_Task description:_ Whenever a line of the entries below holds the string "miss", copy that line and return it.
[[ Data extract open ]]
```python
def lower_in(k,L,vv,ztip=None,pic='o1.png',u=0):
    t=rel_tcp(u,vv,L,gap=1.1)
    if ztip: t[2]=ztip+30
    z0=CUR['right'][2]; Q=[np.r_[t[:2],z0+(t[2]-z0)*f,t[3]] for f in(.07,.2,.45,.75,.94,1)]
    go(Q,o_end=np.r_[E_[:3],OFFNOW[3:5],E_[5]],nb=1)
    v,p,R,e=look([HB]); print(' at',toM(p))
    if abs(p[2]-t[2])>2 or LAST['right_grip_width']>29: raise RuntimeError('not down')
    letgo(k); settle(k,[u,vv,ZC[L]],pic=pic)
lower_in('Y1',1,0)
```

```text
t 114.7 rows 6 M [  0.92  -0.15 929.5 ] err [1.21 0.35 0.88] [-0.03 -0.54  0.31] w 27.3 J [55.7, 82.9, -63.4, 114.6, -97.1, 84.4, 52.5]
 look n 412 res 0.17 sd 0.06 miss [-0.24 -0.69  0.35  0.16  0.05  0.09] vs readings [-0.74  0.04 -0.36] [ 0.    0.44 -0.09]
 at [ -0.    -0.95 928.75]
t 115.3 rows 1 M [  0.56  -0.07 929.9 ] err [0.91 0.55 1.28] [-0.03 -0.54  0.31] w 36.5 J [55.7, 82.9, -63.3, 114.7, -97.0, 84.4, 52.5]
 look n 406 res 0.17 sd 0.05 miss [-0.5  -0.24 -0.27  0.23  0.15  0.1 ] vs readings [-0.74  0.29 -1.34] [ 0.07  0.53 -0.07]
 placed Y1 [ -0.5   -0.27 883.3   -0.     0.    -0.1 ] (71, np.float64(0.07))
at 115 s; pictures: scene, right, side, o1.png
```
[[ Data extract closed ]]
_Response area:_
 look n 412 res 0.17 sd 0.06 miss [-0.24 -0.69  0.35  0.16  0.05  0.09] vs readings [-0.74  0.04 -0.36] [ 0.    0.44 -0.09]
 look n 406 res 0.17 sd 0.05 miss [-0.5  -0.24 -0.27  0.23  0.15  0.1 ] vs readings [-0.74  0.29 -1.34] [ 0.07  0.53 -0.07]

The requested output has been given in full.